Trillium govanianum
- Conservation status: Endangered (IUCN 3.1)

Scientific classification
- Kingdom: Plantae
- Clade: Embryophytes
- Clade: Tracheophytes
- Clade: Spermatophytes
- Clade: Angiosperms
- Clade: Monocots
- Order: Liliales
- Family: Melanthiaceae
- Genus: Trillium
- Species: T. govanianum
- Binomial name: Trillium govanianum Wall. ex D.Don
- Synonyms: Trillidium govanianum (Wall. ex D.Don) Kunth;

= Trillium govanianum =

- Genus: Trillium
- Species: govanianum
- Authority: Wall. ex D.Don
- Conservation status: EN
- Synonyms: Trillidium govanianum

Species of flowering plant

Trillium govanianum (Hindi name: nag chhatri) is a high-value medicinal herb belonging to the family Melanthiaceae and is mainly distributed from Pakistan to Bhutan between the altitudinal ranges of 2500–4000 metres above sea level across the Himalayan region. It is a native species of the Himalayas, usually preferring shady areas in the forest for its profuse growth.

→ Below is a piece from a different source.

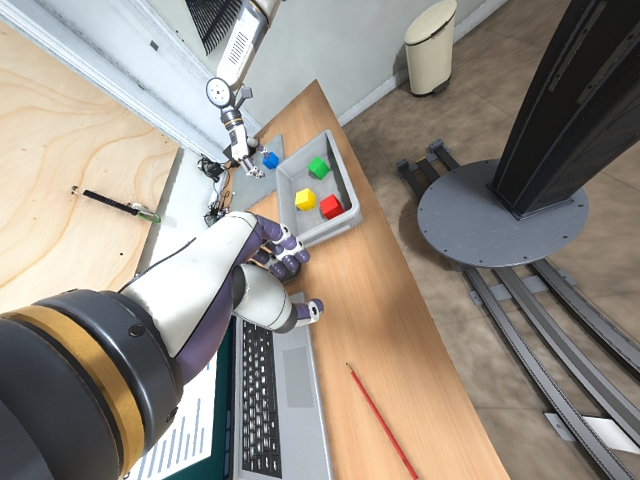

The plant is a small herb and can be identified by its three leaves in one whorl at the summit of the stem and a solitary, purple flower in the centre. Leaves are broadly ovate, acute and conspicuously stalked.

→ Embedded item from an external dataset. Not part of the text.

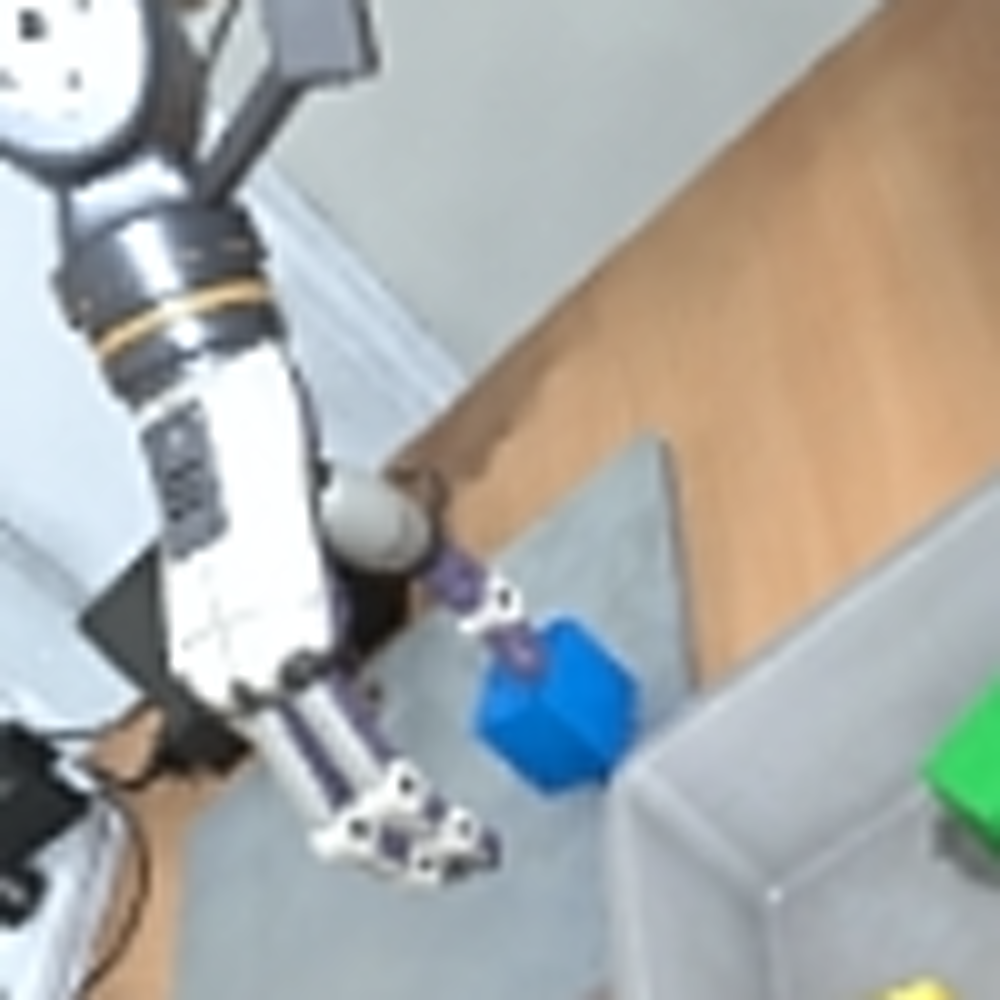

Overexploitation and uprooting of this medicinal plant from natural habitat, to meet pharmaceutical industry demands has made the made a global threat to the population of nag chhatri with the small geographical niche. The rhizome part of T. govanianum has a high amount of steroidal saponins such as borassoside E and upon hydrolysis yield >2.5% diosgenin which is used for the preparation of steroidal and sex hormones.

Researchers from CSIR-IHBT, Palampur, India working on the T. govanianum to decipher its chemical constituents, genetic composition and vegetative propagation methods. Moreover, only 13 phytoconstituents were isolated from the rhizome part of T. govanianum, including 10 steroidal saponins, two phytoecdysteroids, and one trihydrylated fatty acid. Apart from that approximately, 24 steroidal saponins in parent extract and nine hydrophilic compounds in n-Hexane fraction were tentatively identified in T. govanianum by UPLC-ESI-MS/MS and GC/MS respectively. The extract Fractions and isolated steroidal saponins from T. govanianum have exhibited insecticidal, pro-diabetic enzymes inhibition, and anti-inflammatory activity.

The government of Himachal Pradesh, J&K, are taking crucial steps to stop the illegal trade of Trillium and there are also many police cases behind its large collection and transportation from one place to other.